I view my comparative study of Afro-Americans and Black immigrants as not just basic demographic or even social demographic work, but also as a way to help us better understand the mechanisms driving ethnoracial inequality in the United States.
IDS: Your IDS seed grant project is called “Self-Selection, Local Context, and Black Infant Health in the United States: Testing a Theory of Geographic Ethnoracism.” What do you mean when you talk about geographic ethnoracism?
Ifatunji: Ethnoracism is a bit different than racism in that it allows us to think about the use of nonphysical cues, markers, or symbols in the process of racialization. These can be things like language or religion. Geographic ethnoracism is just the proposition that the experience of ethnoracial groups varies by political geographies.
IDS: Many researchers have compared the health of children of US-born Black parents relative to foreign-born Black parents. How are you expanding on that work in this project?
Ifatunji: I’m comparing the infant health of African Americans and Black immigrants. And while other researchers have done this, there is a real gap in our understanding of contextual factors for why infant health varies between these groups. Previous work has mostly argued that the reason Black immigrants have healthier babies than African Americans is because they have, as a population, better health behaviors, higher socioeconomic status and standing, better nutrition and diet, and so on. I have speculated that via ethnoracialization and ethnoracism, people have different ethnoracial stereotypes about African Americans and Black immigrants. And because of this, Black immigrants have better relationships with Whites.

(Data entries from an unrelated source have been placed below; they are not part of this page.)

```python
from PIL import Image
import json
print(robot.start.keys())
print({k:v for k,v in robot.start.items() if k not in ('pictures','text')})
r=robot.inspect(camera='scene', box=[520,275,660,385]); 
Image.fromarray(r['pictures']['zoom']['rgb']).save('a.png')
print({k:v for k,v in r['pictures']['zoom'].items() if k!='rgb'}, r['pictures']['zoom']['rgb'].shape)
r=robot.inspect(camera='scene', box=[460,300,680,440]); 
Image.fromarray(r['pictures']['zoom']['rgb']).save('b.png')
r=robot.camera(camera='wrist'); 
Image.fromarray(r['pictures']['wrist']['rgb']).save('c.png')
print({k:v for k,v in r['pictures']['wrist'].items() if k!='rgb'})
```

To get at this question, we use a county level of analysis. We look at the percentage of the population that is White in a county and how it might be associated with differential health outcomes for infants. In the study, my coauthor and I show that Black immigrants who live in Whiter counties have healthier babies, but African Americans do not. This is a comparison within the same counties. And it doesn’t matter for African American kids whether they are state-to-state migrants or whether they have grown up in that state. So geographic ethnoracism essentially proposes that differential treatment of African-Americans and Black immigrants by Whites varies by geographic locations.
This lines up with what people in population health fields are calling structural racism. There’s not really a clear way to study structural racism right now, but these area-level analyses are emerging to help us better understand structural racism.
IDS: How does this work contribute to diversity science?
Ifatunji: One of the areas that I think this study offers a lot of promise is that the comparative study of African Americans and Black immigrants highlights how diverse the US Black population really is. It doesn’t make sense to treat this population as a homogeneous group. My research also helps us better understand the experiences of an understudied and growing population, foreign-born Blacks. Finally, I hope that this work can help to show how important context – especially geographic context – is for policies and intervention programs that aim to improve the health of Black infants in the United States.